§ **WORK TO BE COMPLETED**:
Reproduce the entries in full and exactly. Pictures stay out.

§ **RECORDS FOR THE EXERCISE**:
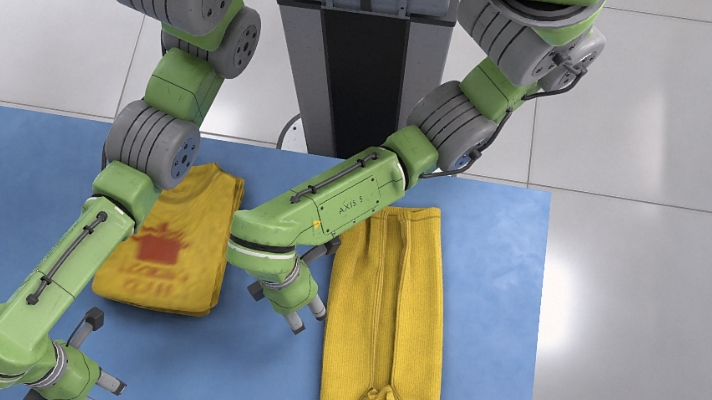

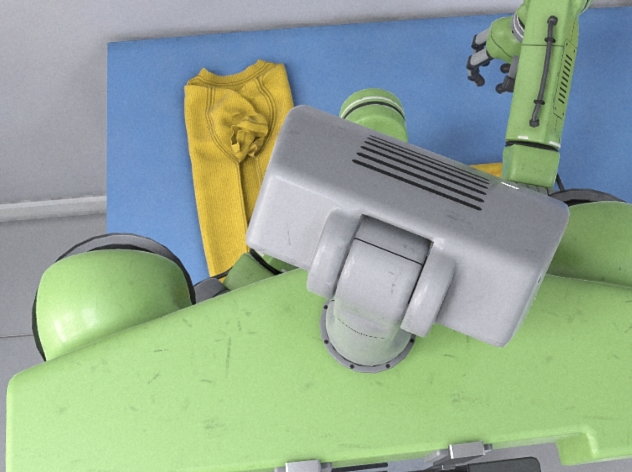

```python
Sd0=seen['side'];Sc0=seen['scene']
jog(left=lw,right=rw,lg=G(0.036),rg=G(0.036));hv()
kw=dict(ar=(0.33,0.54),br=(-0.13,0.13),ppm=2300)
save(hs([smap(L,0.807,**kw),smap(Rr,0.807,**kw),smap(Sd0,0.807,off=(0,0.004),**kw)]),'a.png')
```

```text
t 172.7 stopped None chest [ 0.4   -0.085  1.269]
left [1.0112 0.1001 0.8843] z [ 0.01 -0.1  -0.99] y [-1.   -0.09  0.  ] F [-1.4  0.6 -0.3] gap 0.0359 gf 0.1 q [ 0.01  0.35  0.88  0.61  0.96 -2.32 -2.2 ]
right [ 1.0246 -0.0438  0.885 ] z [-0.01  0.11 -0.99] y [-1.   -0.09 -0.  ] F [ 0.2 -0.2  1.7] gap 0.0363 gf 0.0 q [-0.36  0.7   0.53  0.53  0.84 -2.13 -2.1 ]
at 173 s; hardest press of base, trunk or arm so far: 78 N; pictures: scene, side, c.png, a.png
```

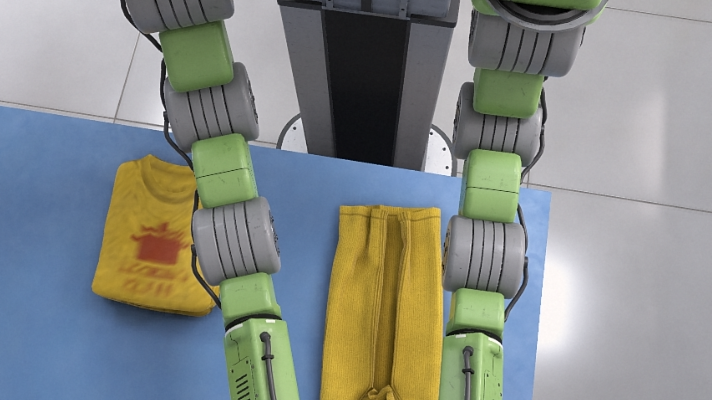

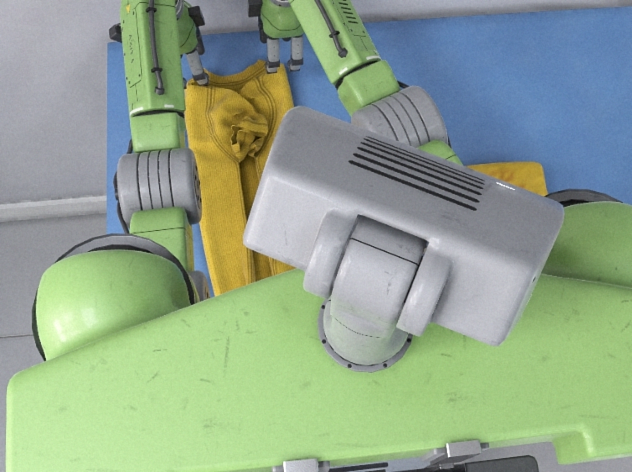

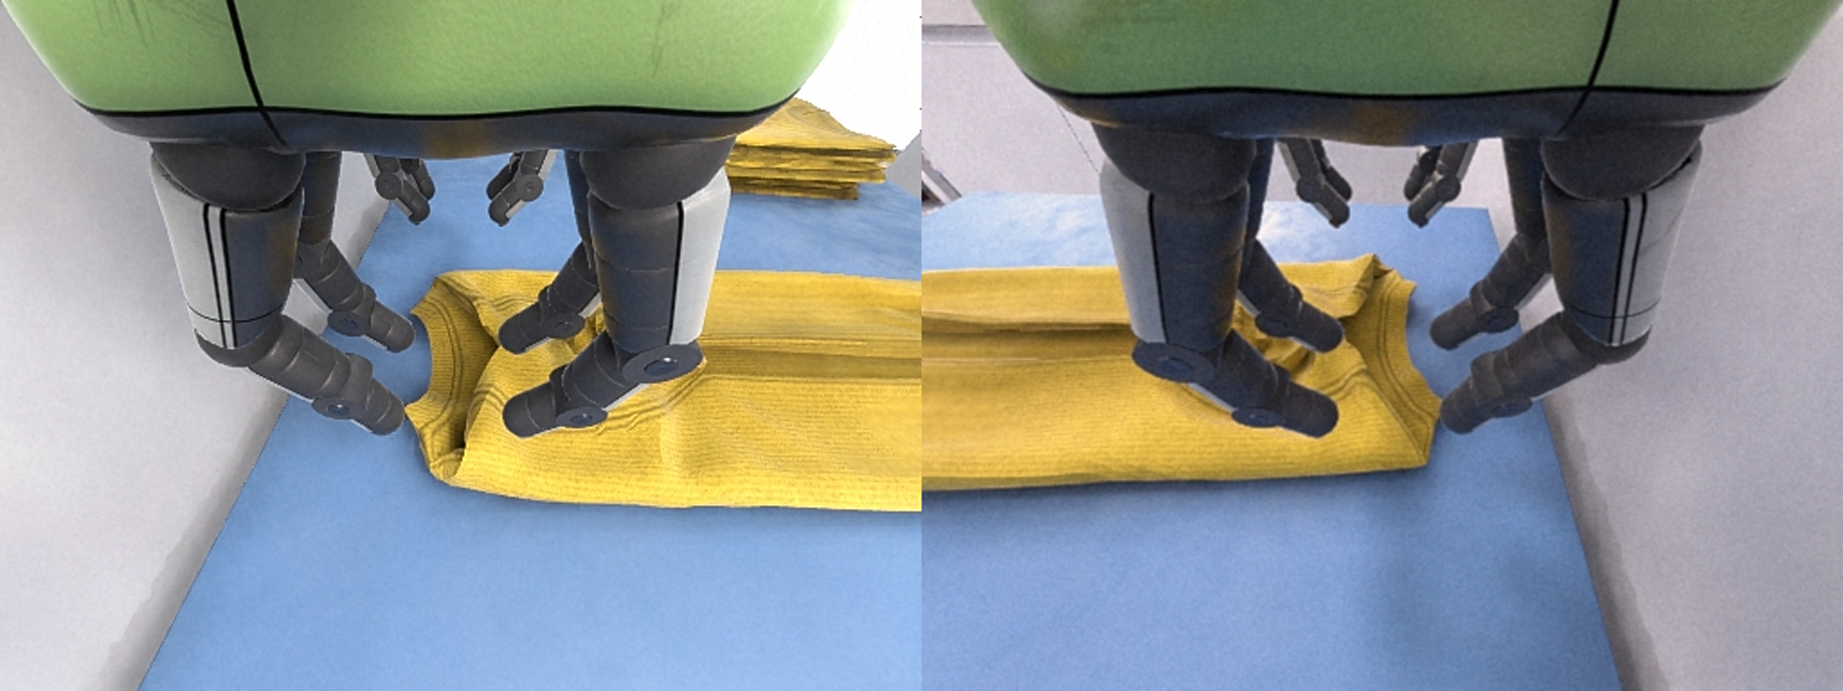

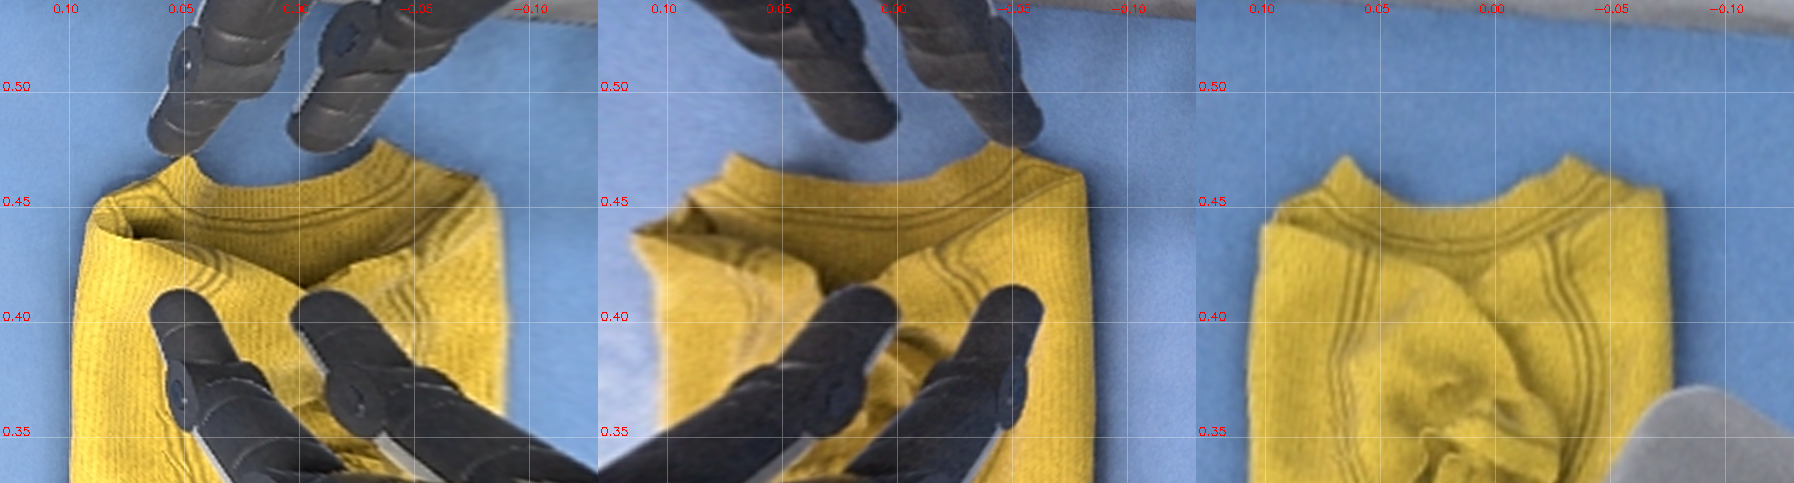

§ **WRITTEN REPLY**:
```python
Sd0=seen['side'];Sc0=seen['scene']
jog(left=lw,right=rw,lg=G(0.036),rg=G(0.036));hv()
kw=dict(ar=(0.33,0.54),br=(-0.13,0.13),ppm=2300)
save(hs([smap(L,0.807,**kw),smap(Rr,0.807,**kw),smap(Sd0,0.807,off=(0,0.004),**kw)]),'a.png')
```

```text
t 172.7 stopped None chest [ 0.4   -0.085  1.269]
left [1.0112 0.1001 0.8843] z [ 0.01 -0.1  -0.99] y [-1.   -0.09  0.  ] F [-1.4  0.6 -0.3] gap 0.0359 gf 0.1 q [ 0.01  0.35  0.88  0.61  0.96 -2.32 -2.2 ]
right [ 1.0246 -0.0438  0.885 ] z [-0.01  0.11 -0.99] y [-1.   -0.09 -0.  ] F [ 0.2 -0.2  1.7] gap 0.0363 gf 0.0 q [-0.36  0.7   0.53  0.53  0.84 -2.13 -2.1 ]
at 173 s; hardest press of base, trunk or arm so far: 78 N; pictures: scene, side, c.png, a.png
```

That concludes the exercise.